L’impact des ajustements structurels au Cameroun, entre 1987 et 2017, révèle des transformations sociales inattendues, affectant profondément l’emploi, la santé et l’éducation. Cette étude met en lumière des conséquences souvent méconnues, essentielles pour comprendre l’évolution de la société camerounaise.


LES MESURES NATIONALES DE RÉSOLUTION DE LA CRISE

Parlant de ces mesures, il s’agit donc de la patrimonialisation des avoirs de l’État94. À ce titre, le gouvernement du renouveau mit sur pied un plan anticrise basé sur la réduction du train de vie de l’État, la gestion du patrimoine national, des recettes de l’État, de la production nationale et de l’appareil administratif95. Encore appelé Plan de relance économique, il fut conçu pour une durée de quatre ans, allant de ce fait de 1986-1987 années du début de la crise jusqu’en 1990-1991. Ces mesures furent contenues dans la Déclaration de Stratégie de Relance Économique (DSRE) adoptée en 1988 par le gouvernement camerounais96, et étaient regroupées autour de la réglementation des finances publiques et l’administration du secteur public et parapublic.

La réglementation des finances publiques

Le premier volet sectoriel de la DSRE concernait principalement les finances publiques. L’État du Cameroun entendait mettre sur pied des stratégies et des mécanismes forts pour la maîtrise de ses dépenses, la rationalisation du choix de ses investissements publics, la restructuration de ses revenus et le règlement de ses arriérés intérieurs.

La gestion des dépenses et des revenus de l’État

Les premières mesures de résolution de la crise étaient déflationnistes et visaient la réduction du déficit des paiements. Il fallait diminuer les gaspillages. Cependant, Paul Biya pensait que « l’État doit cesser d’être une vache de lait »97. Pour ce faire, la loi des finances 1987-1988 considérée comme le champ d’expérimentation, prévoyait une réduction du montant budgétisé de 18,8 % soit 13 % pour le fonctionnement et 26,5 % pour l’investissement. Celle de 1988-1989, permit à son tour la réduction à 7,7 % des dépenses, soit 6,3 % pour le fonctionnement et 10 % pour l’investissement. Ce plan prévoyait alors que chaque ministère compétent devrait procéder à une révision de façon systématique de tous les textes réglementaires qui allouaient des privilèges aux personnels.

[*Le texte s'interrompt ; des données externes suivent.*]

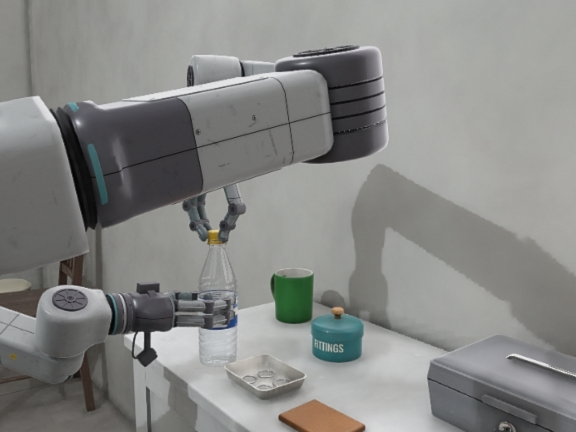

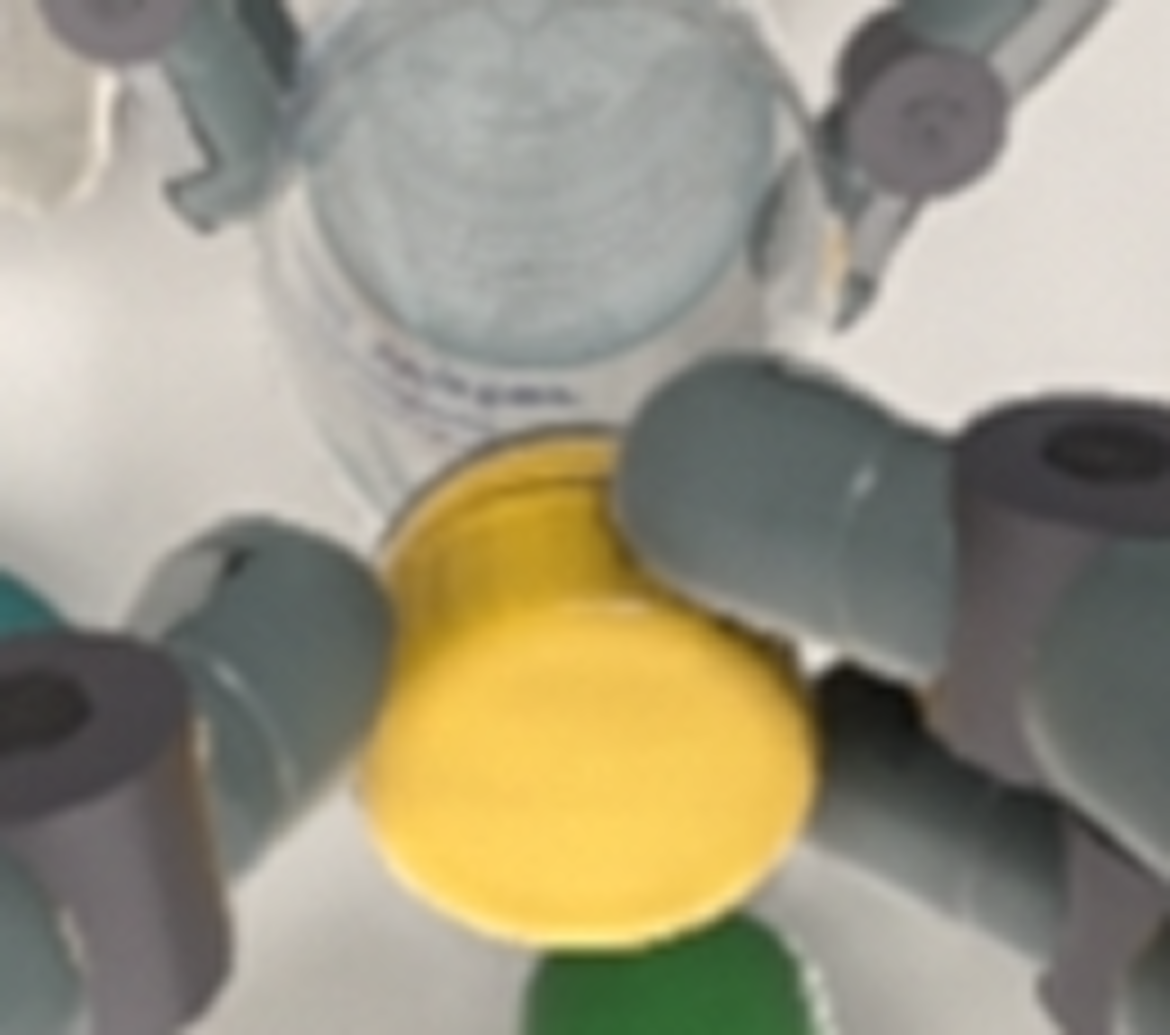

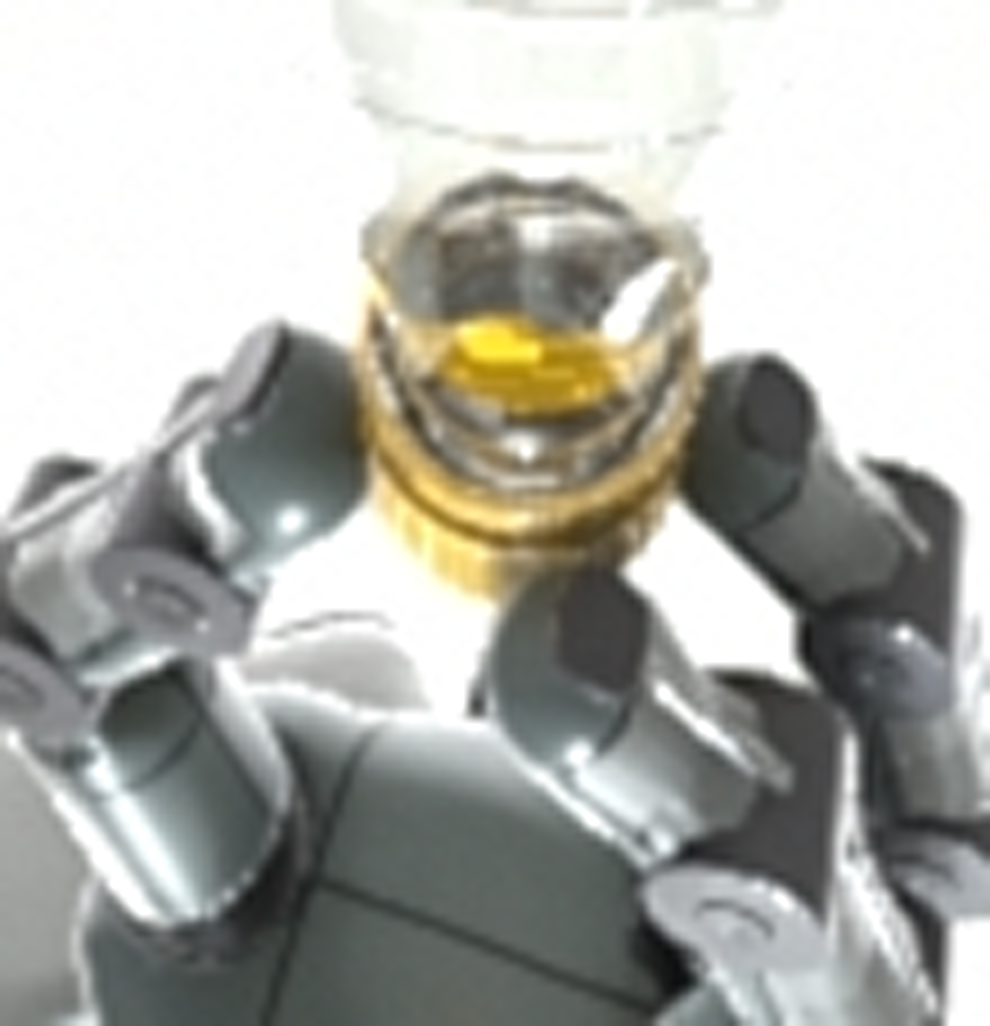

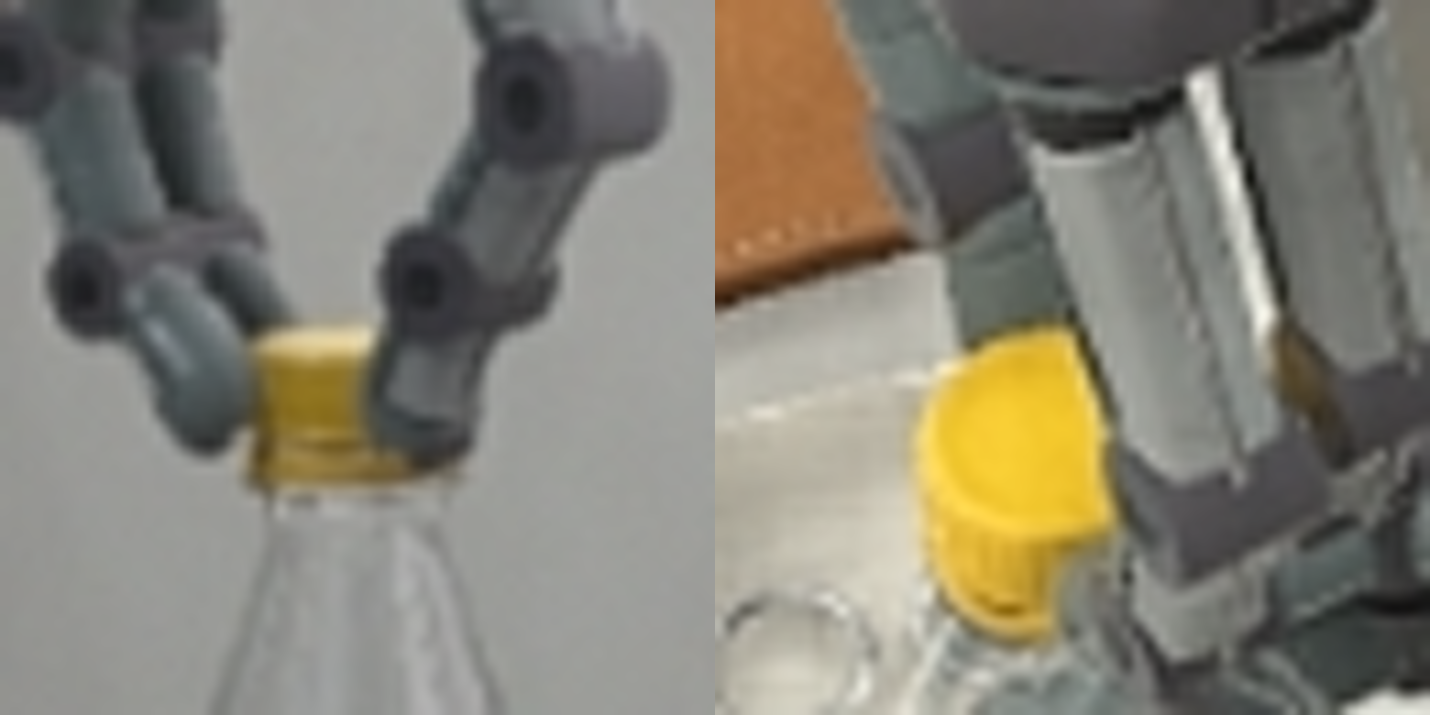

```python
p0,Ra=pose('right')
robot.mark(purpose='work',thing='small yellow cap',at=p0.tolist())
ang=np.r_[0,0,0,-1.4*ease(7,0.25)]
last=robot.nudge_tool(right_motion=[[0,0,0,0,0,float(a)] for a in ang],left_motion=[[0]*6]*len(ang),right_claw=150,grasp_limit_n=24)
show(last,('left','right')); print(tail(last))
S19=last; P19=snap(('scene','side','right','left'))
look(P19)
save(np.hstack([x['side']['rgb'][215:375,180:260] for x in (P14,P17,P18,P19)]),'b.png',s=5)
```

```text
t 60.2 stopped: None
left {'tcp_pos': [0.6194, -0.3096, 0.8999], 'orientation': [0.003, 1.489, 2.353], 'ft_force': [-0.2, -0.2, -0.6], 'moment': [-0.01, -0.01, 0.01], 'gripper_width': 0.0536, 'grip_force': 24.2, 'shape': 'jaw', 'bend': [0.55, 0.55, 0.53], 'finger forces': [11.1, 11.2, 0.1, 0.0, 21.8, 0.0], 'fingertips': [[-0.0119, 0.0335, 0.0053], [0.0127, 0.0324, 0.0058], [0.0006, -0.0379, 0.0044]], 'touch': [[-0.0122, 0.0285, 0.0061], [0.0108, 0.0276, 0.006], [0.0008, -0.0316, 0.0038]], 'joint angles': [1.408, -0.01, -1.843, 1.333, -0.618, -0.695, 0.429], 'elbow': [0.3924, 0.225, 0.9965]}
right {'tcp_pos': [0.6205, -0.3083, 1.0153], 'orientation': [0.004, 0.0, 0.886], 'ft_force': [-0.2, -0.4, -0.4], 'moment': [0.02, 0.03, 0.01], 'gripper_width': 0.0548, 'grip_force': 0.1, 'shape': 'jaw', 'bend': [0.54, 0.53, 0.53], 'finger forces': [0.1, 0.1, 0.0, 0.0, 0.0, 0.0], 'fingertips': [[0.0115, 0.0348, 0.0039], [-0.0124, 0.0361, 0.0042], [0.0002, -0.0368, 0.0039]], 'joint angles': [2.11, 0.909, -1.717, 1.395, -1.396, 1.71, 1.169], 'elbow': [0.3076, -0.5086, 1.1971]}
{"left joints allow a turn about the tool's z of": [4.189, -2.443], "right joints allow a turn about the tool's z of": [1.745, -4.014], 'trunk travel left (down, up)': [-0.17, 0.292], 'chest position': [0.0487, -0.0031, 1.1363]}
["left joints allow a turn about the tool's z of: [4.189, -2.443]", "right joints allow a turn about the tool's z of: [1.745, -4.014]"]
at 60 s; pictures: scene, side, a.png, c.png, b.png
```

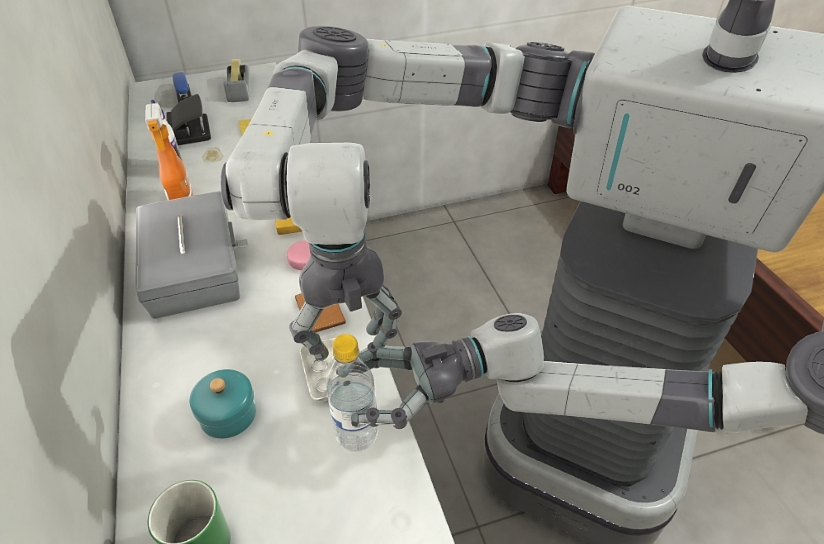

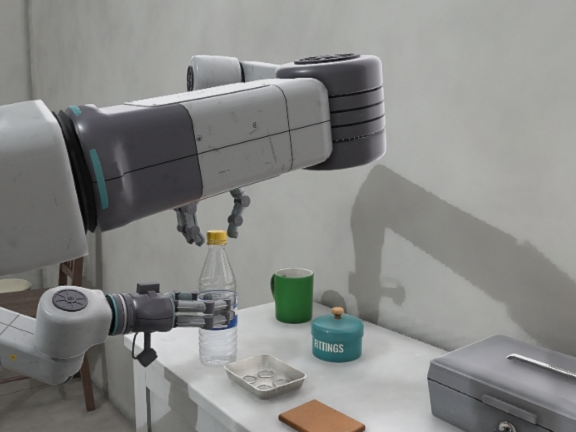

Il fallait donc réduire les dépenses de matériel, revoir l’utilisation du téléphone et du fonctionnement des caisses d’avance, la vente des véhicules administratifs, refondre la politique de gratuité de l’eau et de l’électricité, promouvoir une politique de limitation des locations administratives98. Le déficit fiscal du PIB fut ainsi ramené grâce aux efforts consentis du Gouvernement, à 4 % en 1988-1989 ; ce qui facilita sa croissance à 7,8 % en 1989-1990. Le Cameroun avait donc réussi à réduire le déficit de 508 milliards F CFA en 1986-1987 à 256 milliards F CFA en 1988-198999.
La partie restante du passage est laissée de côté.